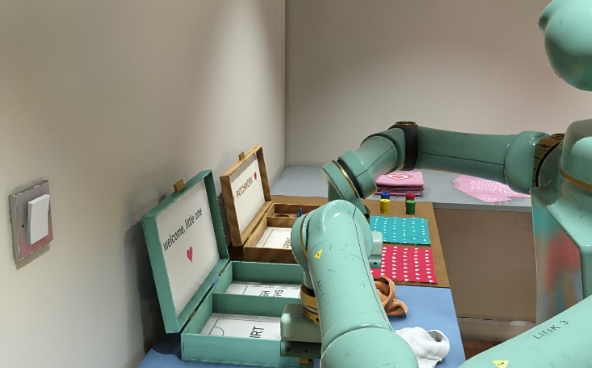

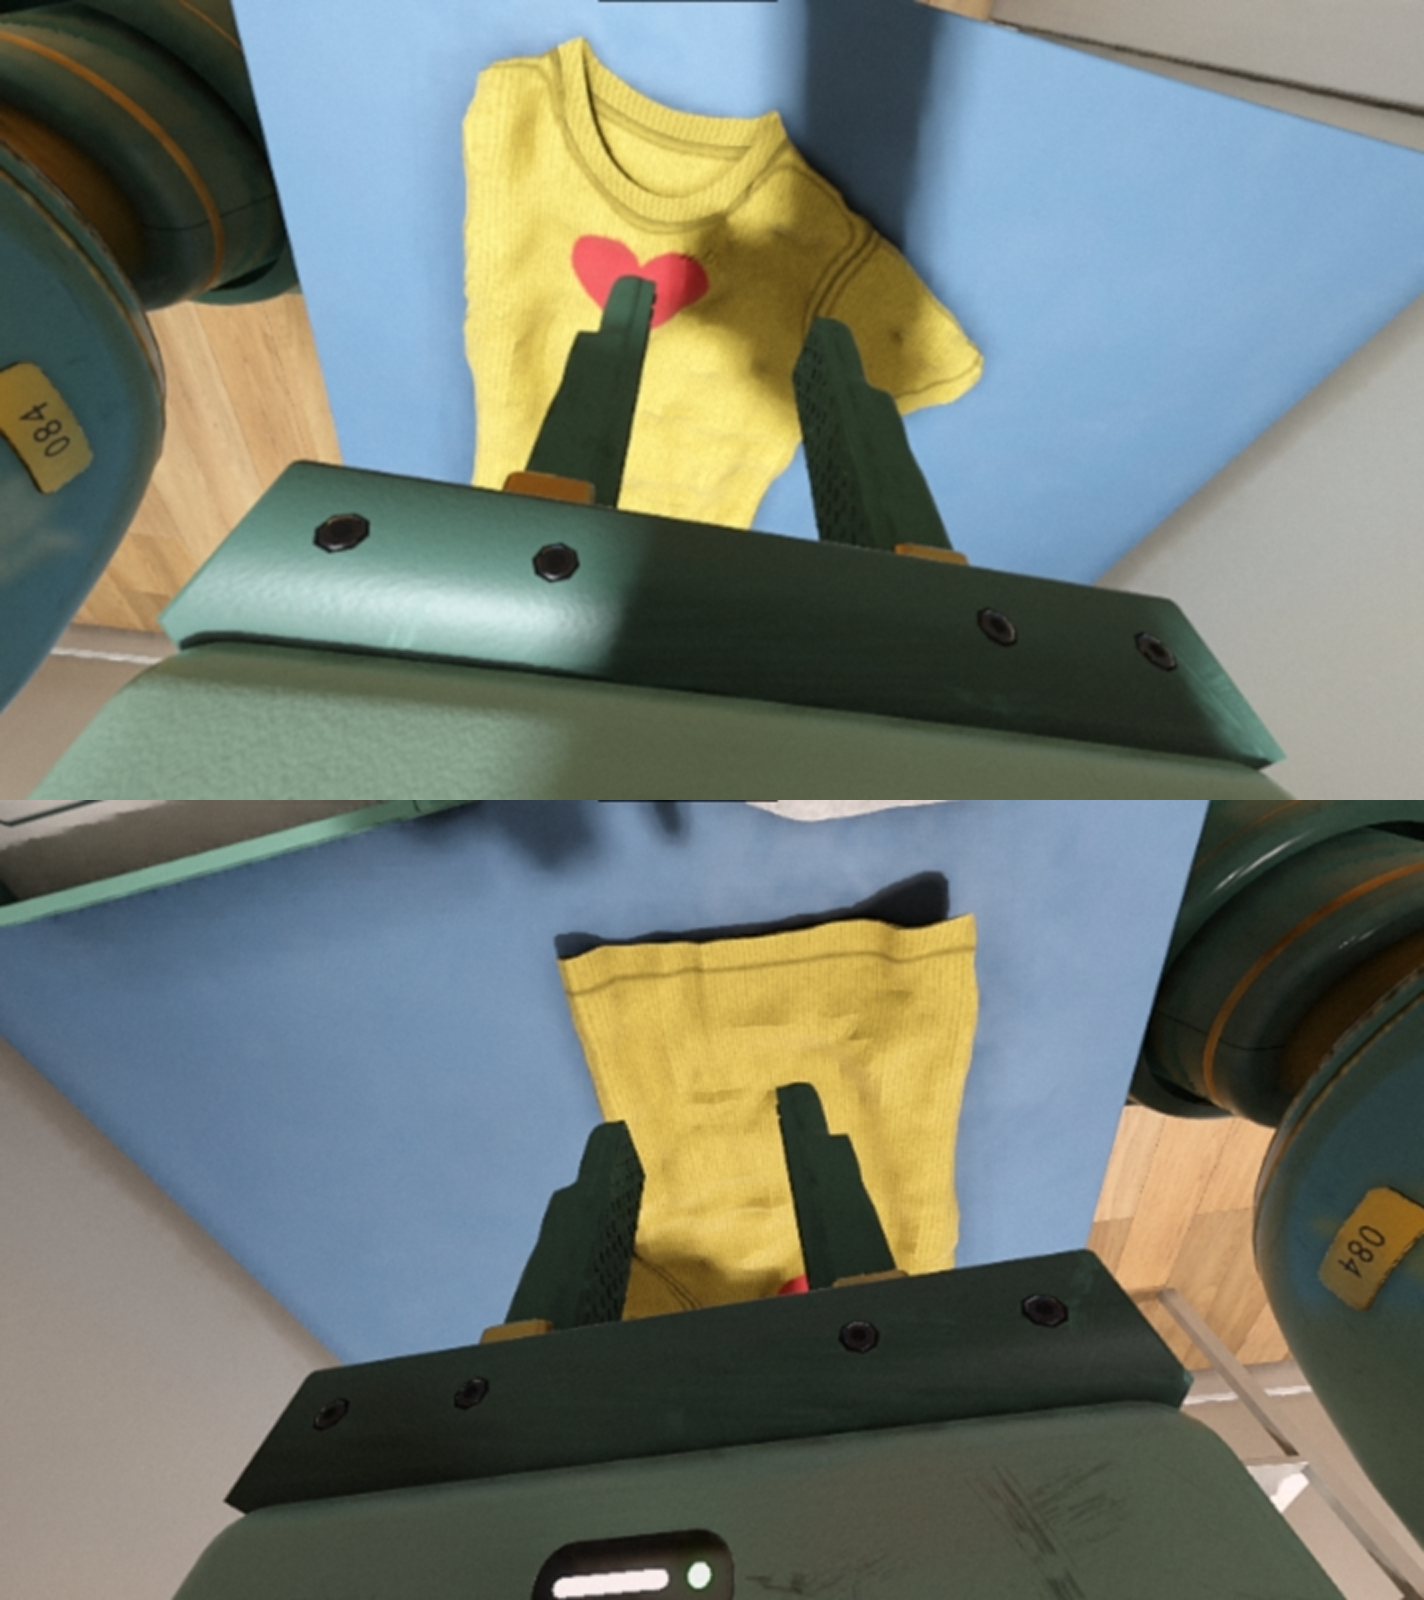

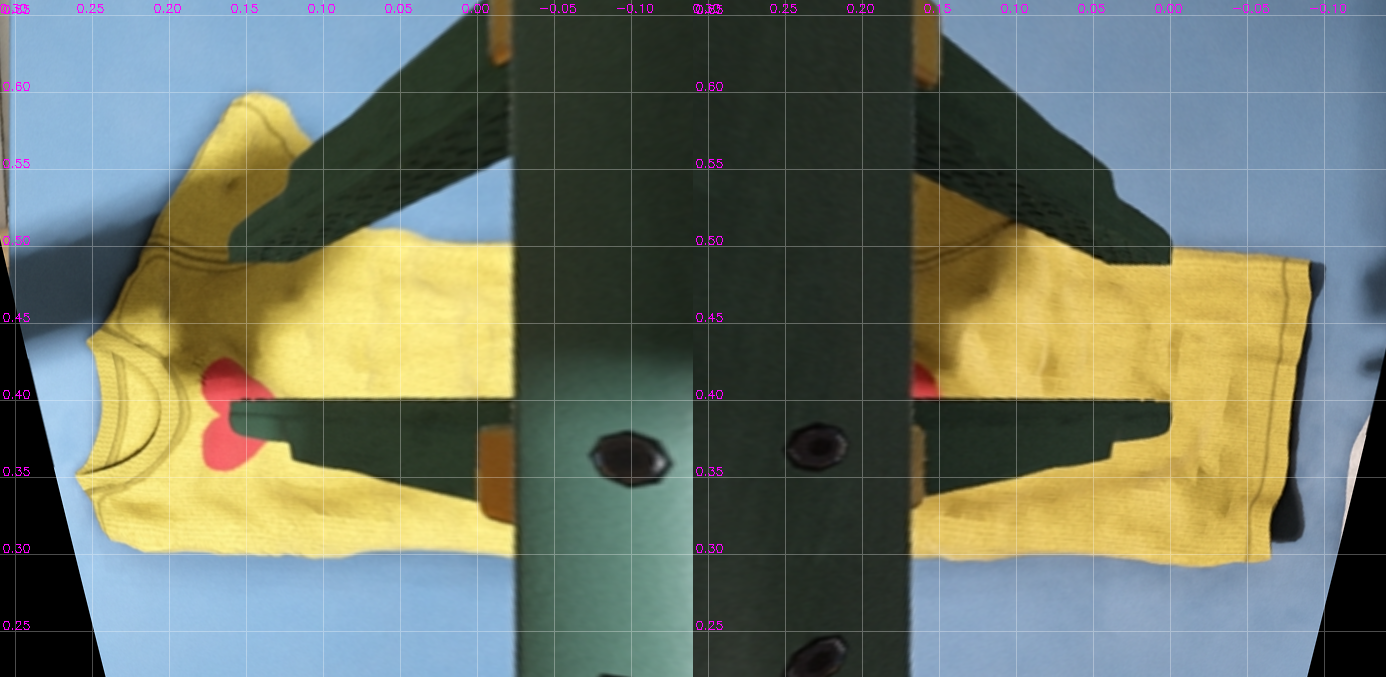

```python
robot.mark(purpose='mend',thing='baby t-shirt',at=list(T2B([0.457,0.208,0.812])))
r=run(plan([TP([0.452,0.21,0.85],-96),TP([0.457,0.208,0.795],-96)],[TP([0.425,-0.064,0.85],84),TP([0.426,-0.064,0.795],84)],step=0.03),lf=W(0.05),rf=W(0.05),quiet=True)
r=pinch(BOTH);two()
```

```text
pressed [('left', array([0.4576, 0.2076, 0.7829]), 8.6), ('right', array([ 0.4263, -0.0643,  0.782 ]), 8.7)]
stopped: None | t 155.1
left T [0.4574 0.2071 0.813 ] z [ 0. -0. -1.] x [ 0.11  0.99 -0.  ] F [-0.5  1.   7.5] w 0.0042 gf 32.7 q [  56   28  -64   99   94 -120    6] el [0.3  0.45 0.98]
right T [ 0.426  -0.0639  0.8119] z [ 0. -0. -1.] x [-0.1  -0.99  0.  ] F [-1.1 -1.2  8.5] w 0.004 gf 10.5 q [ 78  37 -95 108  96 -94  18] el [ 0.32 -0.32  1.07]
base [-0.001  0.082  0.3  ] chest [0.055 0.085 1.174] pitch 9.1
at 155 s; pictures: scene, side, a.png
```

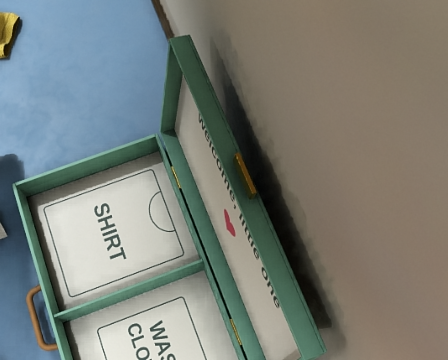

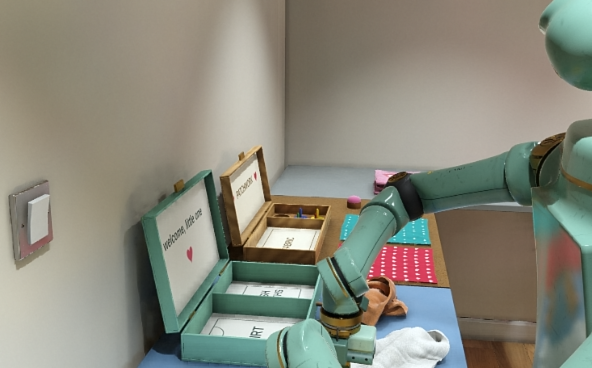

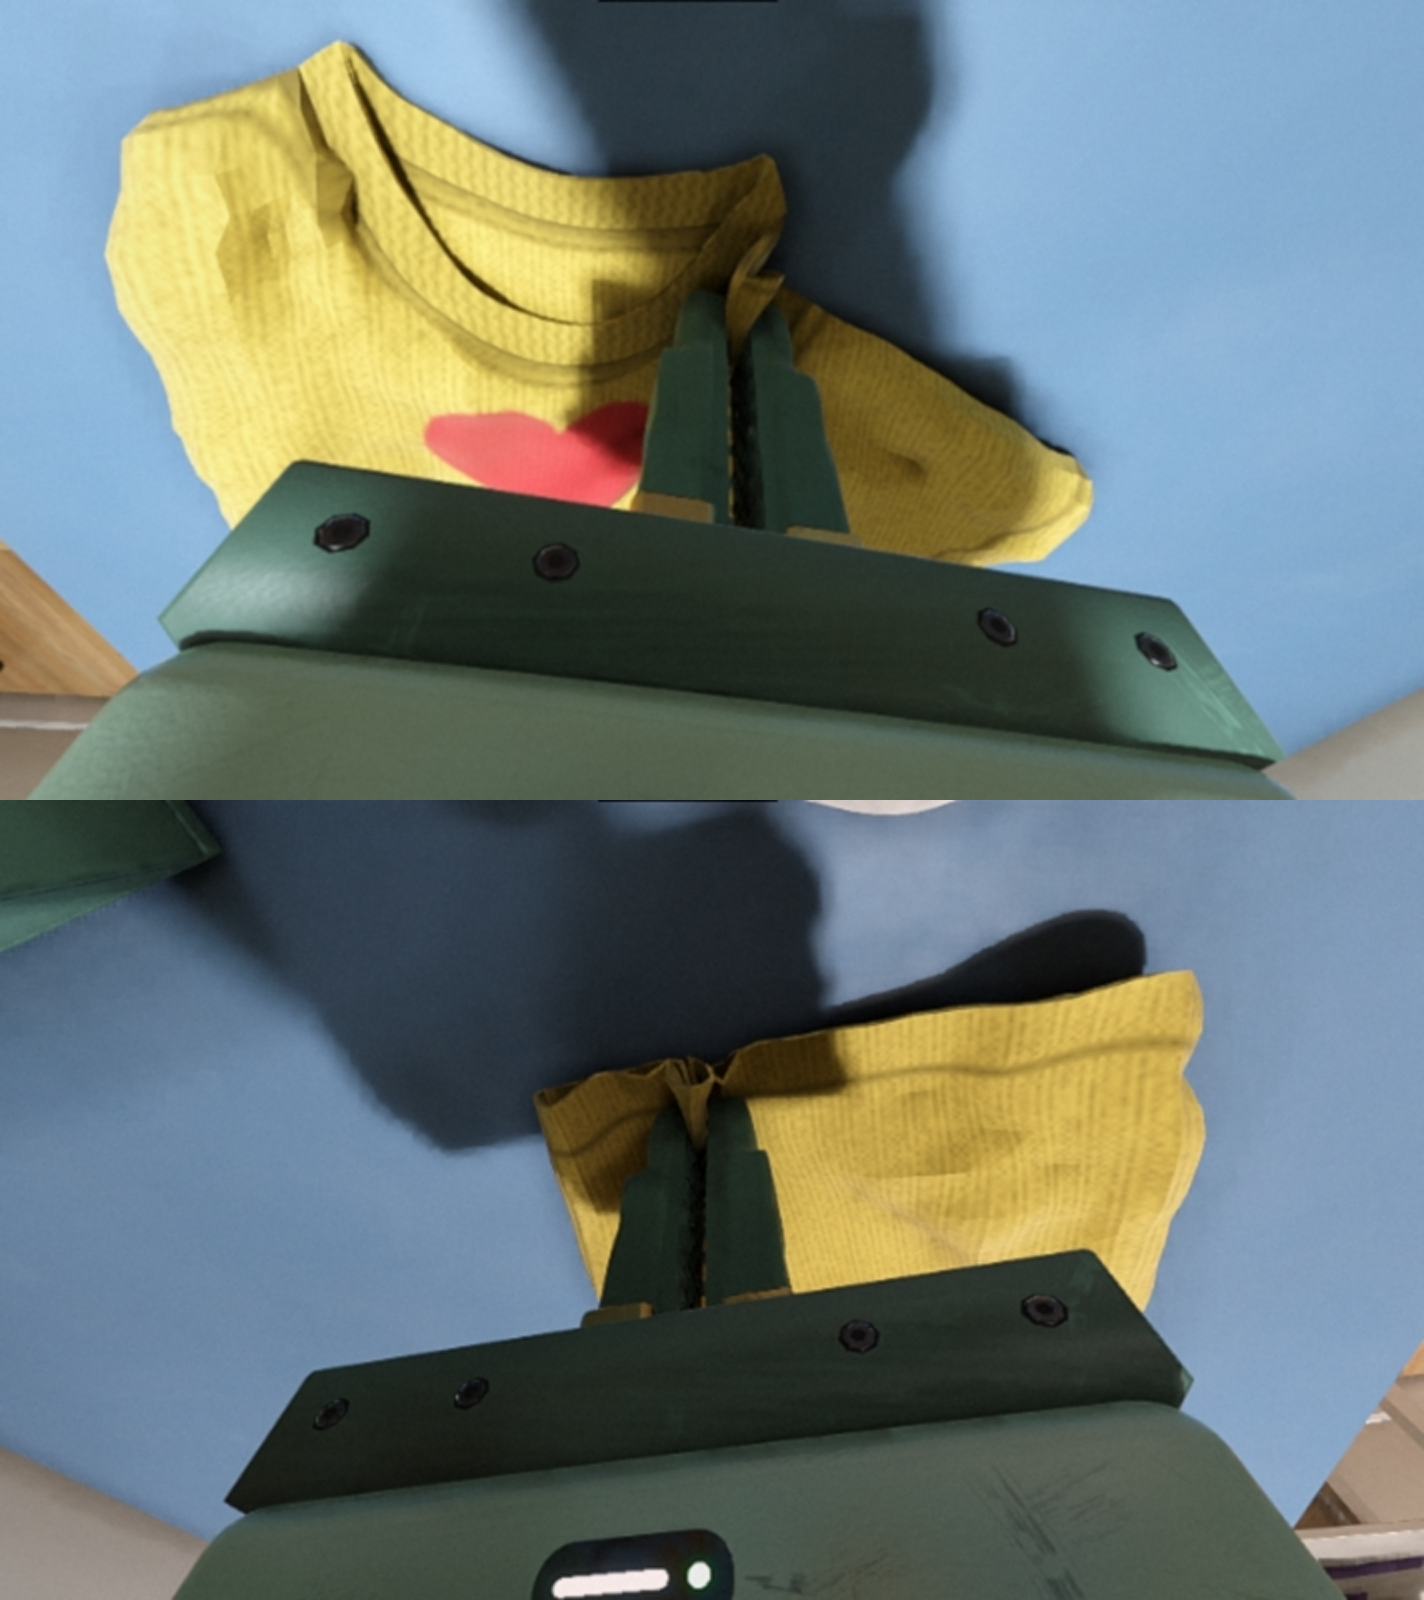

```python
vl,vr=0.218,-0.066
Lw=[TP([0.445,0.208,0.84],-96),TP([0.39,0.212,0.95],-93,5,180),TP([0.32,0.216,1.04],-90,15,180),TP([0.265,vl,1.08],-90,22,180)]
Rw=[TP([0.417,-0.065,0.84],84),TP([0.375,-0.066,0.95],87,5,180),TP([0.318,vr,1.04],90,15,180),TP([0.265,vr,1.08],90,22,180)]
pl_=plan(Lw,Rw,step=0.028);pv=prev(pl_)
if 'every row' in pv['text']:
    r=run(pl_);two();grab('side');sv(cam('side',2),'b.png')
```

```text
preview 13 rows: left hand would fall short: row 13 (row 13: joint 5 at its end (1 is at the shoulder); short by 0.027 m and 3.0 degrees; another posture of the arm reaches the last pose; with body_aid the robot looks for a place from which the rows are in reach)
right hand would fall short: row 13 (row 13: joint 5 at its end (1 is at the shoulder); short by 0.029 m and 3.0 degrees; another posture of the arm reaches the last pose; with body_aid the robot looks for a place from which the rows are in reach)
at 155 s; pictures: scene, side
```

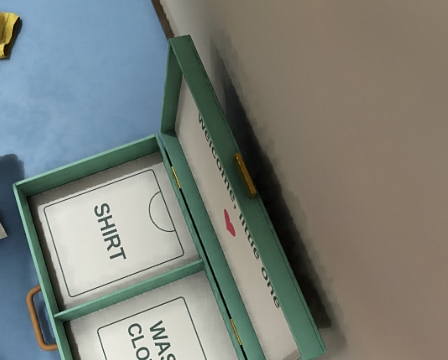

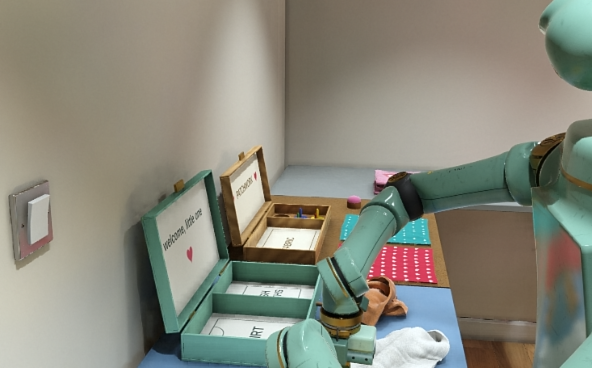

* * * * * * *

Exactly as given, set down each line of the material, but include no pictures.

```python
robot.mark(purpose='mend',thing='baby t-shirt',at=list(T2B([0.457,0.208,0.812])))
r=run(plan([TP([0.452,0.21,0.85],-96),TP([0.457,0.208,0.795],-96)],[TP([0.425,-0.064,0.85],84),TP([0.426,-0.064,0.795],84)],step=0.03),lf=W(0.05),rf=W(0.05),quiet=True)
r=pinch(BOTH);two()
```

```text
pressed [('left', array([0.4576, 0.2076, 0.7829]), 8.6), ('right', array([ 0.4263, -0.0643,  0.782 ]), 8.7)]
stopped: None | t 155.1
left T [0.4574 0.2071 0.813 ] z [ 0. -0. -1.] x [ 0.11  0.99 -0.  ] F [-0.5  1.   7.5] w 0.0042 gf 32.7 q [  56   28  -64   99   94 -120    6] el [0.3  0.45 0.98]
right T [ 0.426  -0.0639  0.8119] z [ 0. -0. -1.] x [-0.1  -0.99  0.  ] F [-1.1 -1.2  8.5] w 0.004 gf 10.5 q [ 78  37 -95 108  96 -94  18] el [ 0.32 -0.32  1.07]
base [-0.001  0.082  0.3  ] chest [0.055 0.085 1.174] pitch 9.1
at 155 s; pictures: scene, side, a.png
```




```python
vl,vr=0.218,-0.066
Lw=[TP([0.445,0.208,0.84],-96),TP([0.39,0.212,0.95],-93,5,180),TP([0.32,0.216,1.04],-90,15,180),TP([0.265,vl,1.08],-90,22,180)]
Rw=[TP([0.417,-0.065,0.84],84),TP([0.375,-0.066,0.95],87,5,180),TP([0.318,vr,1.04],90,15,180),TP([0.265,vr,1.08],90,22,180)]
pl_=plan(Lw,Rw,step=0.028);pv=prev(pl_)
if 'every row' in pv['text']:
    r=run(pl_);two();grab('side');sv(cam('side',2),'b.png')
```

```text
preview 13 rows: left hand would fall short: row 13 (row 13: joint 5 at its end (1 is at the shoulder); short by 0.027 m and 3.0 degrees; another posture of the arm reaches the last pose; with body_aid the robot looks for a place from which the rows are in reach)
right hand would fall short: row 13 (row 13: joint 5 at its end (1 is at the shoulder); short by 0.029 m and 3.0 degrees; another posture of the arm reaches the last pose; with body_aid the robot looks for a place from which the rows are in reach)
at 155 s; pictures: scene, side
```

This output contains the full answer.